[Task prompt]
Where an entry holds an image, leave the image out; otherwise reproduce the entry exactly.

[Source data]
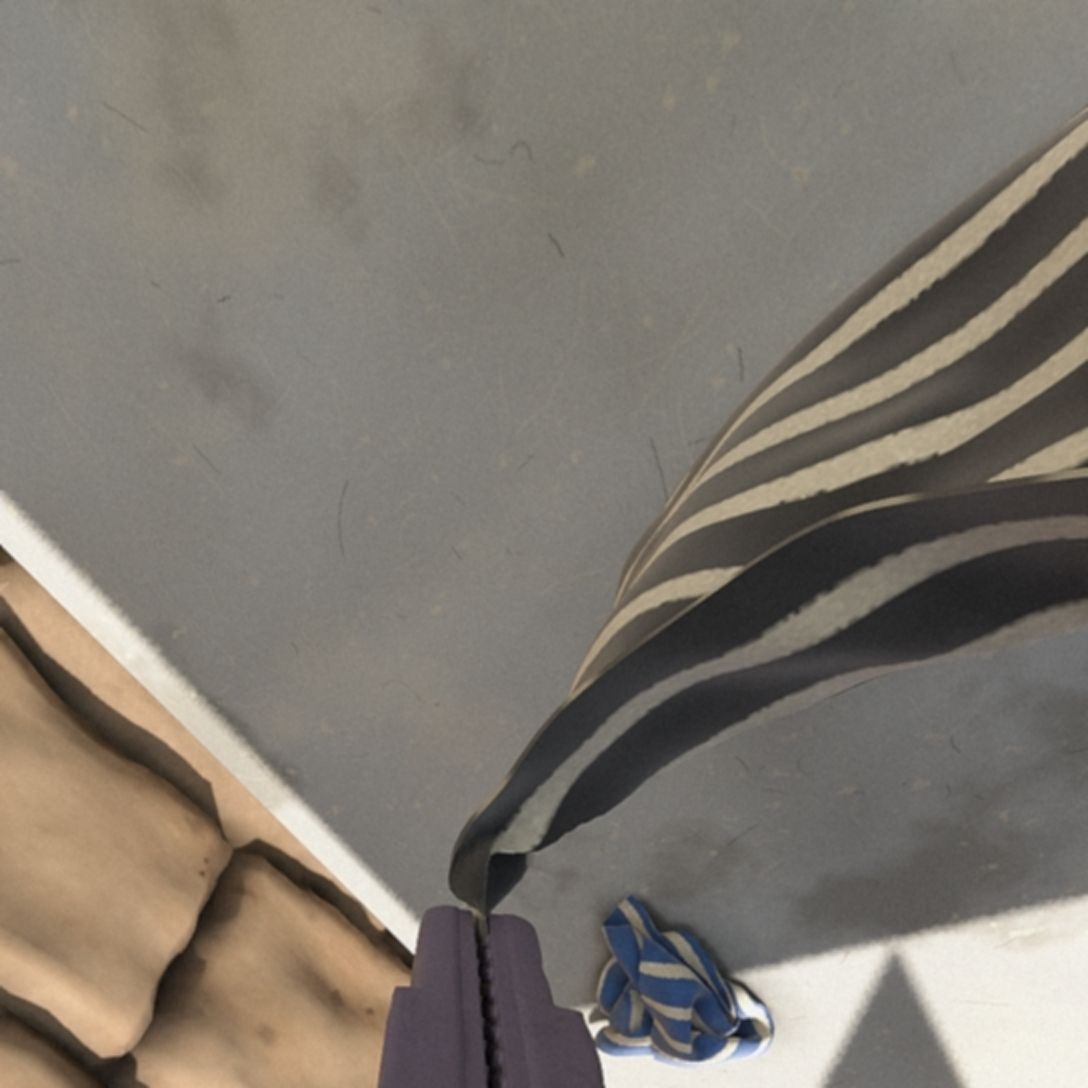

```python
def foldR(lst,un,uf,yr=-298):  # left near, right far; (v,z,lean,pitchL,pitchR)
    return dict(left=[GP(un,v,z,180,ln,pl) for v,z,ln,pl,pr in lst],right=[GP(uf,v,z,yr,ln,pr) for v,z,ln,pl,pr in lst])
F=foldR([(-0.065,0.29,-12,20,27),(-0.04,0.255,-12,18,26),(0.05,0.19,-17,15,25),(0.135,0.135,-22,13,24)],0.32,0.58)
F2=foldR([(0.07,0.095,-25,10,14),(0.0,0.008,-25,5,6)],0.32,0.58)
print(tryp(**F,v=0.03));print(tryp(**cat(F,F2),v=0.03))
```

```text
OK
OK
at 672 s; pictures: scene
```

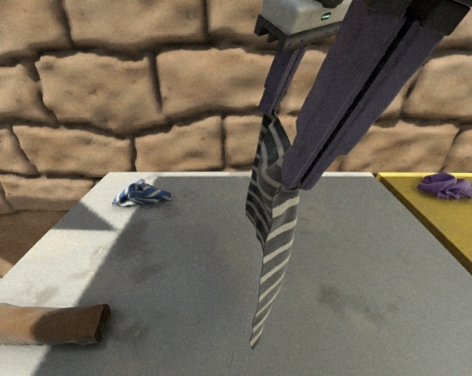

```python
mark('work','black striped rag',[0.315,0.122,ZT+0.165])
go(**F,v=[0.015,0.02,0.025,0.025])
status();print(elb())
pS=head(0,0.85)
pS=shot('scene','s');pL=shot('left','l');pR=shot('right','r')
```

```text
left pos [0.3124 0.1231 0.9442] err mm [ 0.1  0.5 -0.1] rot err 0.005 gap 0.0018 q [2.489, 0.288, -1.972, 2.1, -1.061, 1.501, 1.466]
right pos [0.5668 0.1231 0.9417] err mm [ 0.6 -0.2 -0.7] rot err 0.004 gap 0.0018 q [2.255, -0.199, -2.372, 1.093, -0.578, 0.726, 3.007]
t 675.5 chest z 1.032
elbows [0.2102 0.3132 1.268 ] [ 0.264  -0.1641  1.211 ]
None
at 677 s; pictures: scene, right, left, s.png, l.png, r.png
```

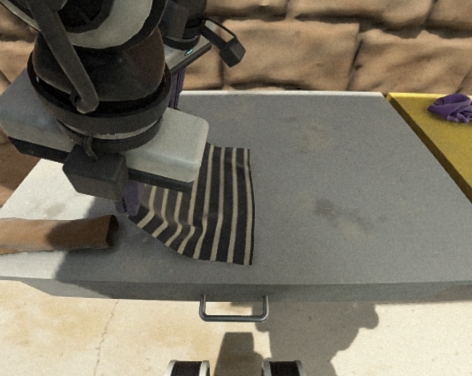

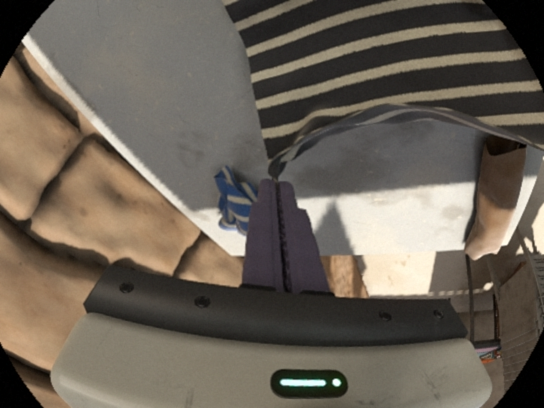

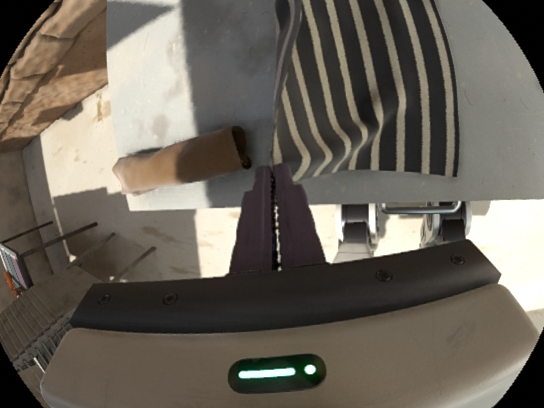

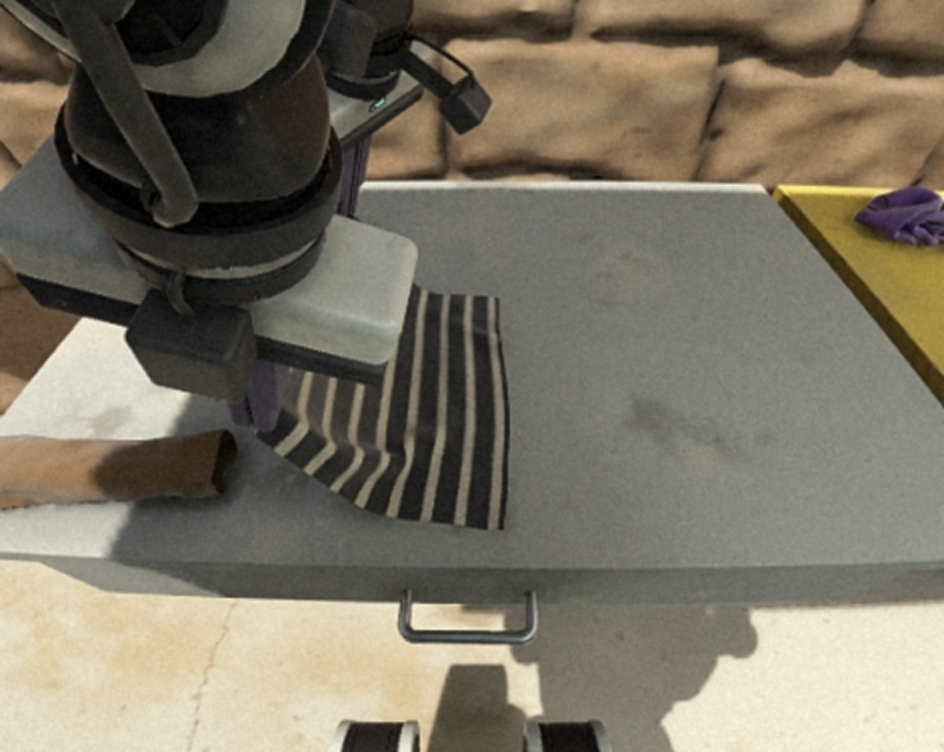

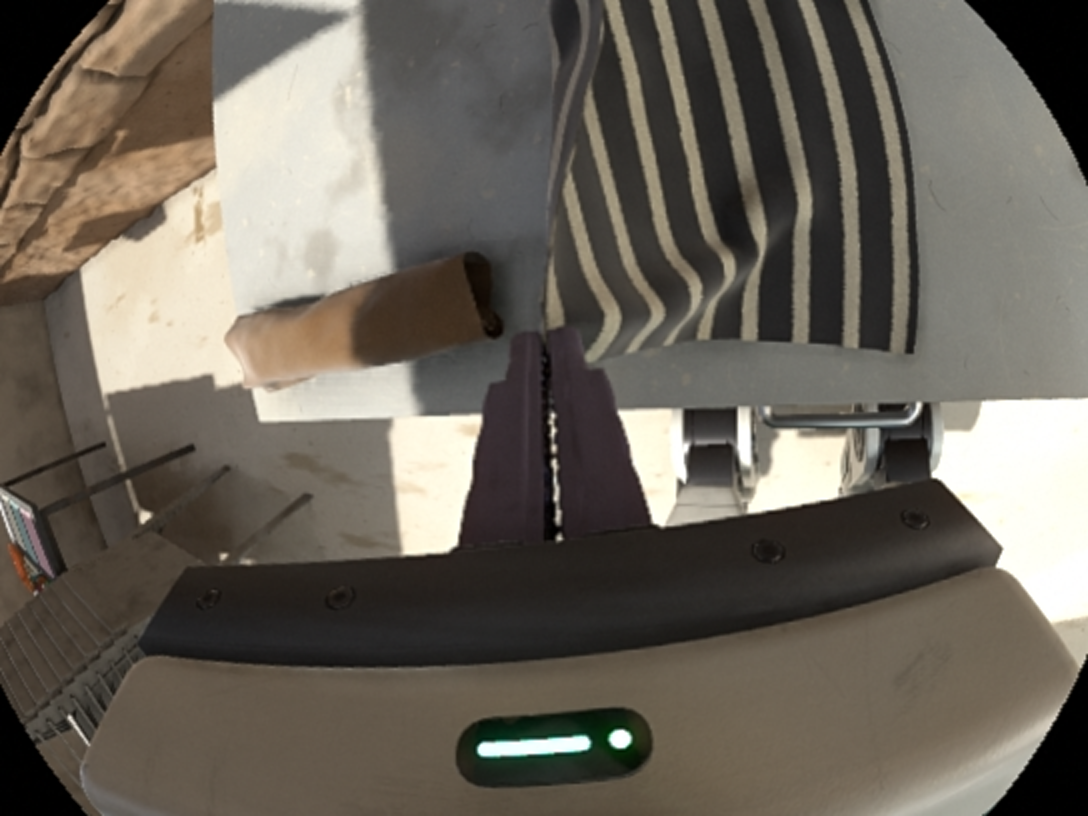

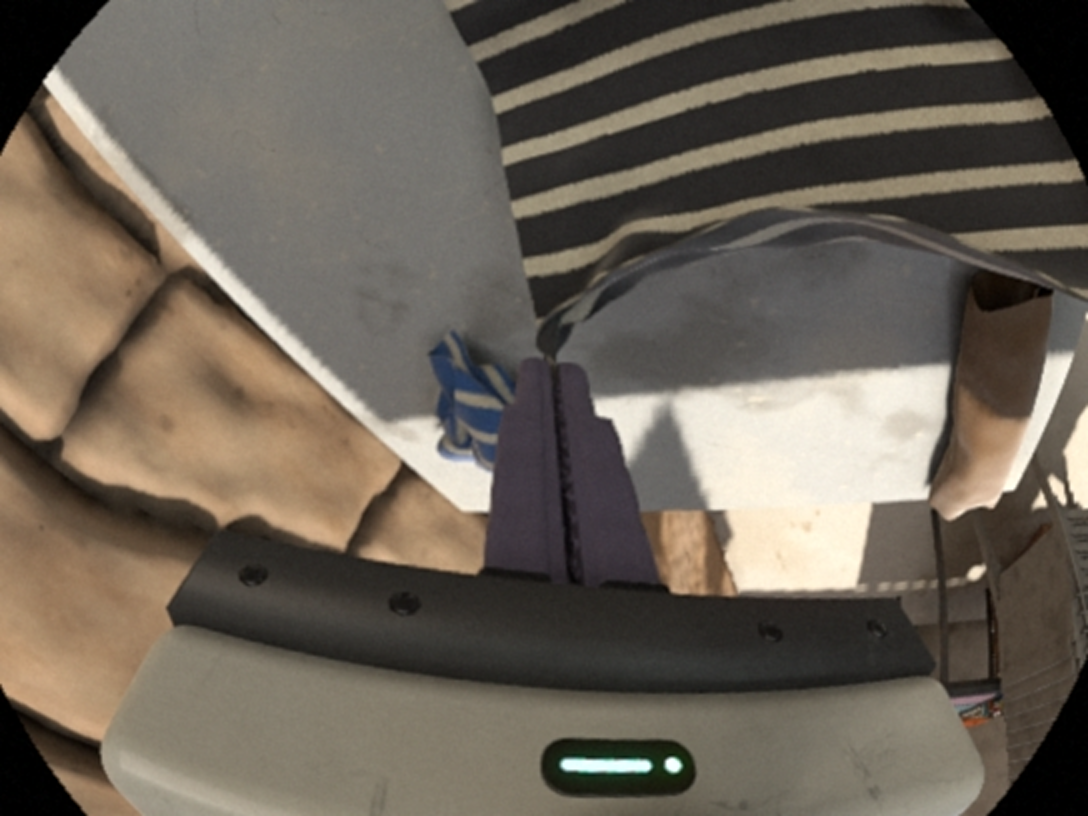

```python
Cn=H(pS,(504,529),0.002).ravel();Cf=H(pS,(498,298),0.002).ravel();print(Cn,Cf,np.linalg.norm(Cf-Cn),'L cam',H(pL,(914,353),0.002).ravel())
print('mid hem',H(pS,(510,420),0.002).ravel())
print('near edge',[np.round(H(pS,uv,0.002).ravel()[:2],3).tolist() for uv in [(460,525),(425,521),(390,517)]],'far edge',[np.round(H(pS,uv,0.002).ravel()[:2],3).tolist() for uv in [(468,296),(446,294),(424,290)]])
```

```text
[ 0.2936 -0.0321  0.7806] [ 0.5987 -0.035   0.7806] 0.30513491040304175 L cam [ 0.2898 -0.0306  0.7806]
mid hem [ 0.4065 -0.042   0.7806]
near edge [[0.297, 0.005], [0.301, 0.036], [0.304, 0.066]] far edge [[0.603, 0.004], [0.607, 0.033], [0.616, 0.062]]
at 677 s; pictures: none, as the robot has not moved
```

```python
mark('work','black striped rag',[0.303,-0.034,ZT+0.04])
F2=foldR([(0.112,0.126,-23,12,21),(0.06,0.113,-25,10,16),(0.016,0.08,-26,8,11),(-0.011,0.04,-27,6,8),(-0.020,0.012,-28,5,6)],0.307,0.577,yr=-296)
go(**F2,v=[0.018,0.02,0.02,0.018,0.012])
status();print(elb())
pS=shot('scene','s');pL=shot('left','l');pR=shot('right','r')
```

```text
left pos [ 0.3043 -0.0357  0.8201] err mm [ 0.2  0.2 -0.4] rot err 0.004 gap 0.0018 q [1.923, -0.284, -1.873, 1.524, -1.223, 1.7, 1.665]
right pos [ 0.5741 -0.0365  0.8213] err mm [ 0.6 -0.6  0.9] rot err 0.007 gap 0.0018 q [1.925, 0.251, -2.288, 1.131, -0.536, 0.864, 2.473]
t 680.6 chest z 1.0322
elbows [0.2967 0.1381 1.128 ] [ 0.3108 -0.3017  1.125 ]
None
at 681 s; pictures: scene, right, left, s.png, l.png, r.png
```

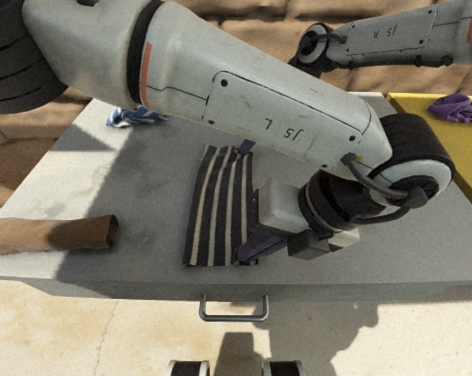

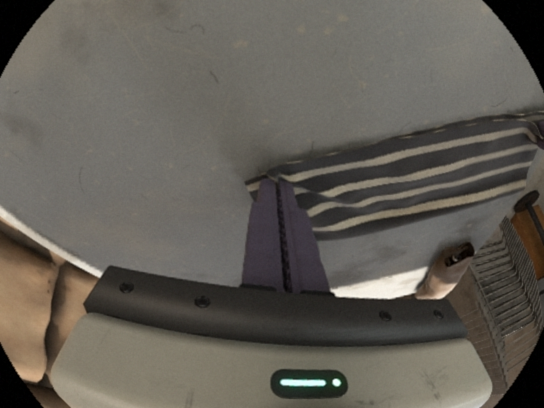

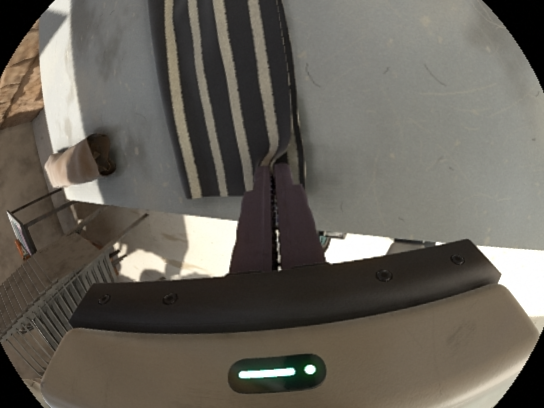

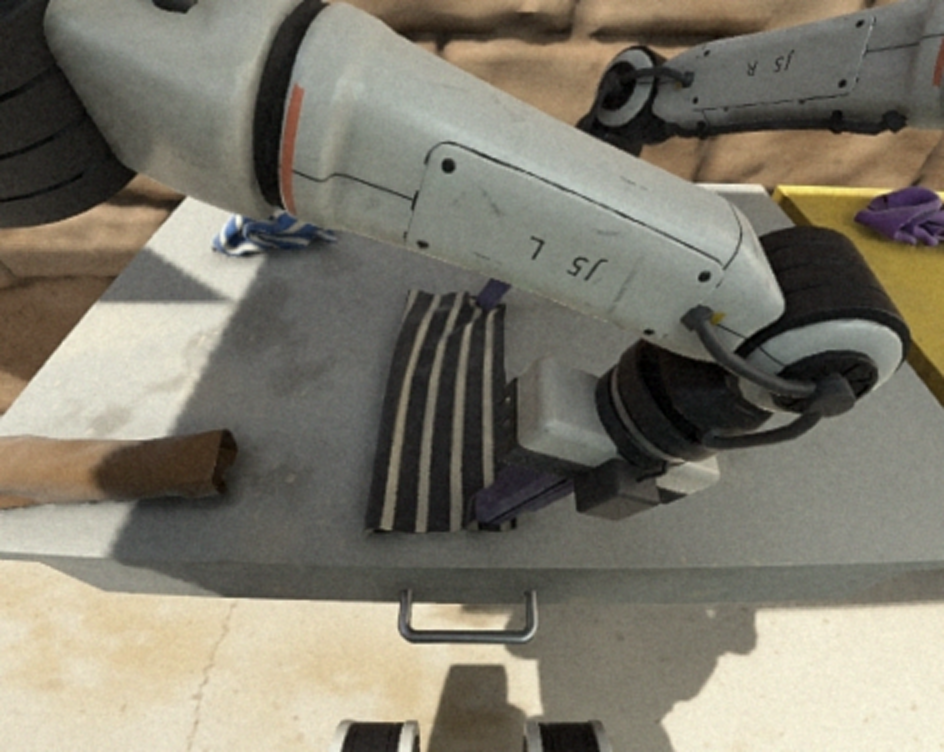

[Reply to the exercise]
```python
def foldR(lst,un,uf,yr=-298):  # left near, right far; (v,z,lean,pitchL,pitchR)
    return dict(left=[GP(un,v,z,180,ln,pl) for v,z,ln,pl,pr in lst],right=[GP(uf,v,z,yr,ln,pr) for v,z,ln,pl,pr in lst])
F=foldR([(-0.065,0.29,-12,20,27),(-0.04,0.255,-12,18,26),(0.05,0.19,-17,15,25),(0.135,0.135,-22,13,24)],0.32,0.58)
F2=foldR([(0.07,0.095,-25,10,14),(0.0,0.008,-25,5,6)],0.32,0.58)
print(tryp(**F,v=0.03));print(tryp(**cat(F,F2),v=0.03))
```

```text
OK
OK
at 672 s; pictures: scene
```


```python
mark('work','black striped rag',[0.315,0.122,ZT+0.165])
go(**F,v=[0.015,0.02,0.025,0.025])
status();print(elb())
pS=head(0,0.85)
pS=shot('scene','s');pL=shot('left','l');pR=shot('right','r')
```

```text
left pos [0.3124 0.1231 0.9442] err mm [ 0.1  0.5 -0.1] rot err 0.005 gap 0.0018 q [2.489, 0.288, -1.972, 2.1, -1.061, 1.501, 1.466]
right pos [0.5668 0.1231 0.9417] err mm [ 0.6 -0.2 -0.7] rot err 0.004 gap 0.0018 q [2.255, -0.199, -2.372, 1.093, -0.578, 0.726, 3.007]
t 675.5 chest z 1.032
elbows [0.2102 0.3132 1.268 ] [ 0.264  -0.1641  1.211 ]
None
at 677 s; pictures: scene, right, left, s.png, l.png, r.png
```







```python
Cn=H(pS,(504,529),0.002).ravel();Cf=H(pS,(498,298),0.002).ravel();print(Cn,Cf,np.linalg.norm(Cf-Cn),'L cam',H(pL,(914,353),0.002).ravel())
print('mid hem',H(pS,(510,420),0.002).ravel())
print('near edge',[np.round(H(pS,uv,0.002).ravel()[:2],3).tolist() for uv in [(460,525),(425,521),(390,517)]],'far edge',[np.round(H(pS,uv,0.002).ravel()[:2],3).tolist() for uv in [(468,296),(446,294),(424,290)]])
```

```text
[ 0.2936 -0.0321  0.7806] [ 0.5987 -0.035   0.7806] 0.30513491040304175 L cam [ 0.2898 -0.0306  0.7806]
mid hem [ 0.4065 -0.042   0.7806]
near edge [[0.297, 0.005], [0.301, 0.036], [0.304, 0.066]] far edge [[0.603, 0.004], [0.607, 0.033], [0.616, 0.062]]
at 677 s; pictures: none, as the robot has not moved
```

```python
mark('work','black striped rag',[0.303,-0.034,ZT+0.04])
F2=foldR([(0.112,0.126,-23,12,21),(0.06,0.113,-25,10,16),(0.016,0.08,-26,8,11),(-0.011,0.04,-27,6,8),(-0.020,0.012,-28,5,6)],0.307,0.577,yr=-296)
go(**F2,v=[0.018,0.02,0.02,0.018,0.012])
status();print(elb())
pS=shot('scene','s');pL=shot('left','l');pR=shot('right','r')
```

```text
left pos [ 0.3043 -0.0357  0.8201] err mm [ 0.2  0.2 -0.4] rot err 0.004 gap 0.0018 q [1.923, -0.284, -1.873, 1.524, -1.223, 1.7, 1.665]
right pos [ 0.5741 -0.0365  0.8213] err mm [ 0.6 -0.6  0.9] rot err 0.007 gap 0.0018 q [1.925, 0.251, -2.288, 1.131, -0.536, 0.864, 2.473]
t 680.6 chest z 1.0322
elbows [0.2967 0.1381 1.128 ] [ 0.3108 -0.3017  1.125 ]
None
at 681 s; pictures: scene, right, left, s.png, l.png, r.png
```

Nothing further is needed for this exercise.